- Born: c. 1755 Virginia Colony, Thirteen Colonies
- Died: after 1795
- Occupations: butler, slave
- Parent: Elizabeth Hemings;
- Relatives: See Hemings family

= Martin Hemings =

Martin Hemings was an American man enslaved to Thomas Jefferson. He worked as Jefferson's butler at Monticello.

==Family history and early life==

Martin Hemings was born on a plantation called "The Forest" that belonged to John Wayles. He was the oldest male child of Elizabeth Hemings. The historical record does not name his father, but it was not John Wayles, making him the half-brother of Sally Hemings and James Hemings.

When Martha Wayles Skelton married Thomas Jefferson, Hemings and many people in his family went with Skelton to Jefferson's house at Monticello. Martin Hemings was 17 or 18 years old. He later became the butler of Monticello and lived there for many years. When Thomas Jefferson became governor of Virginia and lived in houses in Richmond, Virginia and Williamsburg, Virginia, Martin Hemings went with him.

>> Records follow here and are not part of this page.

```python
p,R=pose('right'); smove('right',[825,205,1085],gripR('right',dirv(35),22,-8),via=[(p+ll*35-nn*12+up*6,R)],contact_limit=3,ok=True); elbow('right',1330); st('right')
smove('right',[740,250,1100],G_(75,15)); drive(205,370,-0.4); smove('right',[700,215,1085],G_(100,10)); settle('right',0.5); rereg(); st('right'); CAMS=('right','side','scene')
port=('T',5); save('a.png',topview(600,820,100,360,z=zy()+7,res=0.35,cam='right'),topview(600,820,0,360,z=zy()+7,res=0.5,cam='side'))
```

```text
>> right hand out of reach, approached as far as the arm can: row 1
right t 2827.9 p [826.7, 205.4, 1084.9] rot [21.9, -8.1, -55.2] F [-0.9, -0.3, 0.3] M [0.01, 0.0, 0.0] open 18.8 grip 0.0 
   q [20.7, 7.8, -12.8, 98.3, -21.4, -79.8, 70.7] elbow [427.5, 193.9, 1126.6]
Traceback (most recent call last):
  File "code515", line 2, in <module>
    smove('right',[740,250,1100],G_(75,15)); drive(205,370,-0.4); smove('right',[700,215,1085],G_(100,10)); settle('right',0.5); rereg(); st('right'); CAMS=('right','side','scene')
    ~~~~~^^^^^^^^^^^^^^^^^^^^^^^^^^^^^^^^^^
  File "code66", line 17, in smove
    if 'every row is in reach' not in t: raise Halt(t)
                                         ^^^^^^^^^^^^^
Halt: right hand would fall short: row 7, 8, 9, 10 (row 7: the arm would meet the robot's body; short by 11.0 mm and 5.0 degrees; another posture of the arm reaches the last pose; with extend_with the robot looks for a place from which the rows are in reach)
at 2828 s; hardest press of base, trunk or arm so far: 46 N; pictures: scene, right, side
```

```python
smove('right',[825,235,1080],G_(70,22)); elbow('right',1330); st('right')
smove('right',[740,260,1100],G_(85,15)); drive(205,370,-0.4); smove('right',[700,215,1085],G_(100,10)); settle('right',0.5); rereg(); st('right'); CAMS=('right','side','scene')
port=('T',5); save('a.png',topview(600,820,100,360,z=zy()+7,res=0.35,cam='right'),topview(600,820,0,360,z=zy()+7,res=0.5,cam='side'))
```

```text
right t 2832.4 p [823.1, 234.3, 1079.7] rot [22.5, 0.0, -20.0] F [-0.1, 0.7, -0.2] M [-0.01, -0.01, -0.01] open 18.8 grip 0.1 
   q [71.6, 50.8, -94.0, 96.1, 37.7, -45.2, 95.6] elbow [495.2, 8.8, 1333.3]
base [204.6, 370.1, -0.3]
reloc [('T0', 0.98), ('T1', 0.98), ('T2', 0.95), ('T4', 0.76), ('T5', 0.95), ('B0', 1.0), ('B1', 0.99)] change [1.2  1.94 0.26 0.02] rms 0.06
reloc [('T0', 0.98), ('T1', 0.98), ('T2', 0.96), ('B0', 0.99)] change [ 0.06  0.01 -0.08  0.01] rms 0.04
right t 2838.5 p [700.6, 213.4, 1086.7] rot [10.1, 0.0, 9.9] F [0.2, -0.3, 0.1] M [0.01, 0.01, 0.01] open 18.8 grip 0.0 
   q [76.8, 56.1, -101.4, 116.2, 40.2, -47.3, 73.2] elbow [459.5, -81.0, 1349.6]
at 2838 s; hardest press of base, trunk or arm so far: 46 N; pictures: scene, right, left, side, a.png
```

Hemings' duties at Monticello may have included handling money and making purchases for the household. On one occasion, he was sent to retrieve an escaped slave.

==Personality==

Thomas Jefferson said in his letters that Martin had a fiery temper. Jefferson's granddaughters said he had a gloomy temper and became angry if anyone but Jefferson gave him orders.

During the American Revolutionary War, the British army captured Monticello. Hemings hid the valuable silver tableware under the floorboards. Another enslaved man, Caesar, hid with them and was unable to leave for three days. Martin did not tell the British soldiers, where the silver was, even though they beat him.

Jefferson's granddaughters told historian Henry S. Randall the family story: A British officer pointed a gun at Martin Hemings and told Hemings to say which way Jefferson had gone. "Fire away, then," answered Hemings. White historians during and shortly after the war took Martin Hemings' motivation to be loyalty to his master and his country. Twenty-first-century historian Annette Gordon-Reed writes that perhaps Hemings just did not like being told what to do.

==Later life==

Jefferson was away from Monticello frequently, especially after the death of his wife. He lived in Paris for several years when he was the United States Ambassador to France. Whenever Jefferson was away from Monticello, the enslaved people in the Hemings family were allowed to come and go as they saw fit. The Hemings men lived almost like free men: they were able to find jobs where they wanted and keep all the money earned.

When Jefferson returned from Paris, he wanted his butler, Martin Hemings, to stay at Monticello. But Hemings had been used to living his own life. He "ran away" from Monticello many times. Sometimes he stayed away for months, working another job somewhere else, always being captured and returned eventually.

In 1792, Jefferson wrote that he and Hemings had a disagreement or fight, but did not mention what it was about. He told one of his managers at Monticello that he and Hemings had agreed that Jefferson would sell Hemings to someone else. Hemings was 36 or 37 at the time. Jefferson told the manager that Hemings could choose the buyer. He said he did not care how much money he got for Hemings, so long as Hemings was gone. He also told the manager that he did not want to free Hemings, the way he would later free his half-brothers Robert and James later in their lives.

 "Martin and myself disagreed when I was last in Virginia insomuch that he desired me to sell him, and I determined to do it, and most irrevocably that he shall serve me no longer. If you could find a master agreeable to him, I should be glad if you would settle that point at any price you please .... Perhaps Martin may undertake to find a purchaser. But I exclude all idea of his own responsibility: and I would wish that the transaction should be finished without delay, being desirous of avoiding all parley with him myself on the subject."

Thomas Jefferson's letters and writings never mention any sale, but do state that Hemings was still at Monticello in 1795. Annette Gordon-Reed speculates in her book The Hemingses of Monticello that Hemings may have died of natural causes before Jefferson and Hemings could find a buyer.